Did the series start out as fantasy and only get retrofitted to science fiction when it came time to write this book? Or was McCaffrey a sci-fi writer all along, even though she chose to set her stories in an ideal fantasy world? I'm not sure I'll find out.

The writing in this story gets very choppy at times. There are a couple main characters whose thoughts we follow most of the time, but as some tension and mystery builds around what a particular person is doing we'll suddenly get a couple pages from that person's perspective, explaining everything. Many of the smaller plotlines begun in the first third of the book are dead ends. Only one comes back in the middle part of the book, and even that really doesn't make a big impact on the story.

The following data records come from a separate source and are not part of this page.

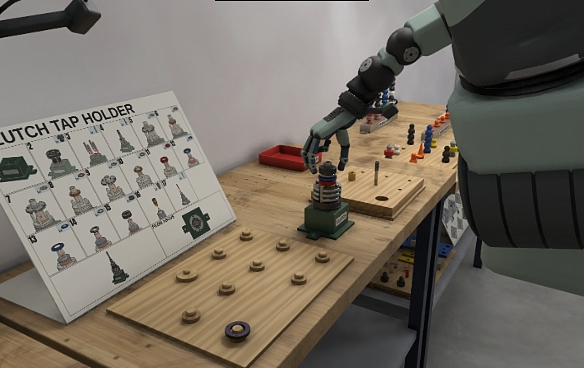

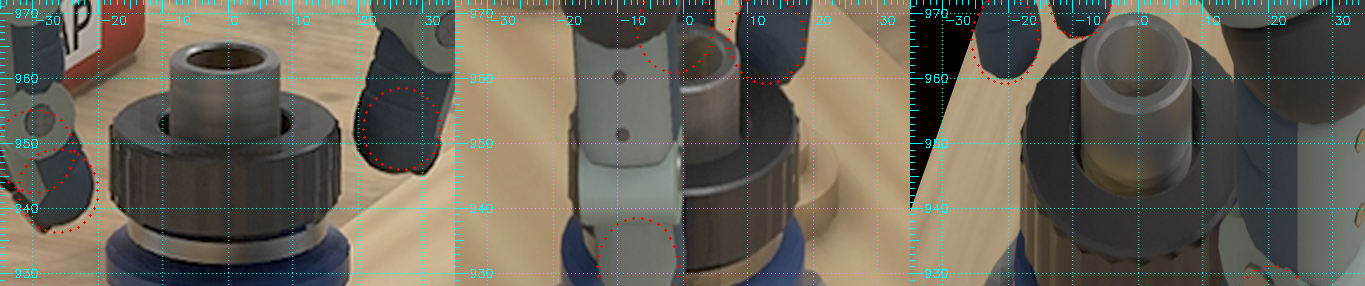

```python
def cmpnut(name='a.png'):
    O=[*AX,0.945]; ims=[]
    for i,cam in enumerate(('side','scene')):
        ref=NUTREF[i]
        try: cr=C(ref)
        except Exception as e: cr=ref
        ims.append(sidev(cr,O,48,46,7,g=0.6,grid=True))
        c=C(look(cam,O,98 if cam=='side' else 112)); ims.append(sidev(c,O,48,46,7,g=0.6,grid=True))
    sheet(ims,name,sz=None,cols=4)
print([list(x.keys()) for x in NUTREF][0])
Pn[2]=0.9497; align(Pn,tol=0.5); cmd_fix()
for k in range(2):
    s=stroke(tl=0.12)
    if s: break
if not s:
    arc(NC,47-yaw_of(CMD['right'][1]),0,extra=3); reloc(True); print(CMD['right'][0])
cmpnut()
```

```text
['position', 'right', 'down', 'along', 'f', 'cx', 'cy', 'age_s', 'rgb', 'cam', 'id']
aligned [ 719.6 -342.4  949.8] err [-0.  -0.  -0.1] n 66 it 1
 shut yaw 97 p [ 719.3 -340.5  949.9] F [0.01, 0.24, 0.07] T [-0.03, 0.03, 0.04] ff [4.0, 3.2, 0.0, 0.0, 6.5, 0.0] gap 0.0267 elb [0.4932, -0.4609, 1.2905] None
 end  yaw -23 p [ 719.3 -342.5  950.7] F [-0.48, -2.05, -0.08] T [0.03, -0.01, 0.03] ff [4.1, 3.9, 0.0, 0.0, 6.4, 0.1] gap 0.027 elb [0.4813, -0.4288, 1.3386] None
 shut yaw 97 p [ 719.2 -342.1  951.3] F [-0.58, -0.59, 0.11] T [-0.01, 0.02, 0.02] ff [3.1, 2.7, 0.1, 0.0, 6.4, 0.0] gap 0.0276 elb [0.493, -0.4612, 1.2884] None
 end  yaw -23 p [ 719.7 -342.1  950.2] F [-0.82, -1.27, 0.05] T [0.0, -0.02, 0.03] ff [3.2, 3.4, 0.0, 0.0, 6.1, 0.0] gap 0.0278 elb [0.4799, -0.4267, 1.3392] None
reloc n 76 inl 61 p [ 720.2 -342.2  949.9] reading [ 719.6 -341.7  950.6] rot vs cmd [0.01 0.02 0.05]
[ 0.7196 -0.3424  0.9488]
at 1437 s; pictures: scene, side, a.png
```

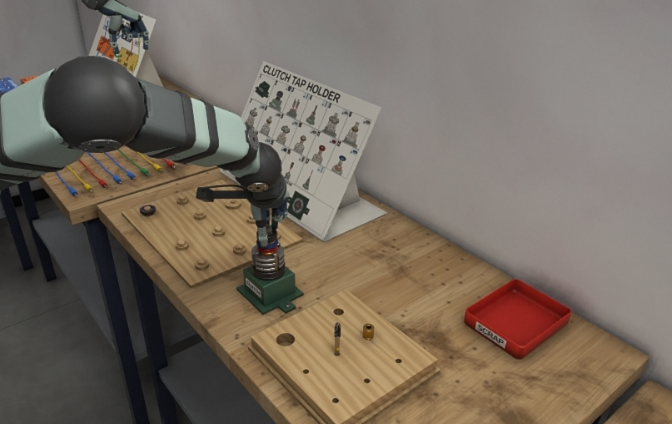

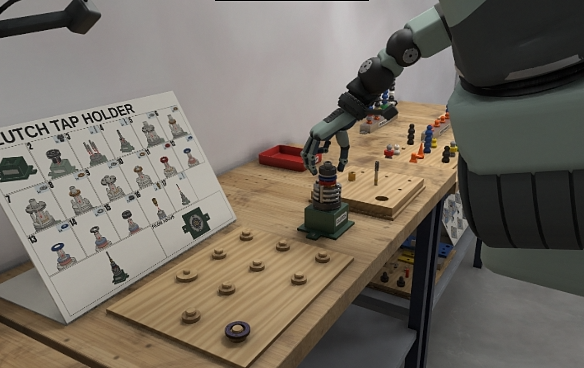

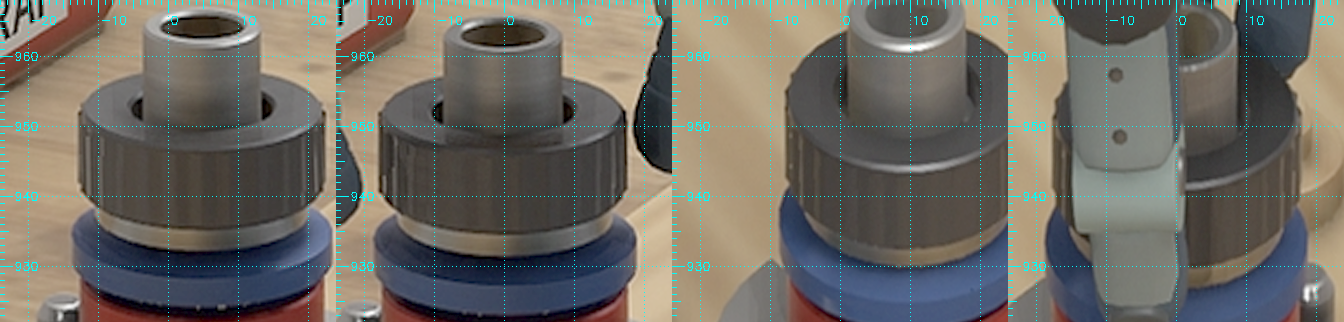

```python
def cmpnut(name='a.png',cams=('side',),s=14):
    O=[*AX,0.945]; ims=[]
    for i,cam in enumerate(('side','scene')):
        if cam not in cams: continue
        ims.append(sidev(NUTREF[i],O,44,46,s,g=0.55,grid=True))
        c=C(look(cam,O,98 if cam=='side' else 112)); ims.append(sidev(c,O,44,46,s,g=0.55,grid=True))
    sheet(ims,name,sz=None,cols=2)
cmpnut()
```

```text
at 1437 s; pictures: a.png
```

The other fault I find is a tendancy to avoid action in favor of reviewing events. Many times the narrative jumps forward a couple months, not to the next exciting bit of action, but past it, where we get to hear a conversation about what happened. After a while this got very disappointing. Some major events were shown live, and McCaffrey proves that she can write live action just fine in those instances. Maybe it comes from writing the ancient history of a world that's a bestseller based on the "present day", but I found this periodic backwards focus disturbing.

Overall, the story was an average sci-fi new-colony tale. If it stood alone, I might be interested in seeing where things went next. Also, if it stood alone I might wonder about the choice of where to end the story. It makes perfect sense if the point of the story is to present the origins of the Dragonriders, and you could argue that the final events prove the colony is in significantly less danger than it was just a bit earlier. Still, now that I know I won't be seeing these characters or, in a significant sense, this world again (because it will change significantly as years go by) I'm not really geared up to read the next Pern novel. In a way, this story does stand alone, because no other novels were set at this early time.

I will continue with the remaining two novels in the compilation I bought. These follow Dragonsdawn in recommended reading order but are still overall way down the list. Now that I've done some research I'll know where to go if the remaining books get my interest. Until I see how they go, however, neither this book nor this series have my recommendation.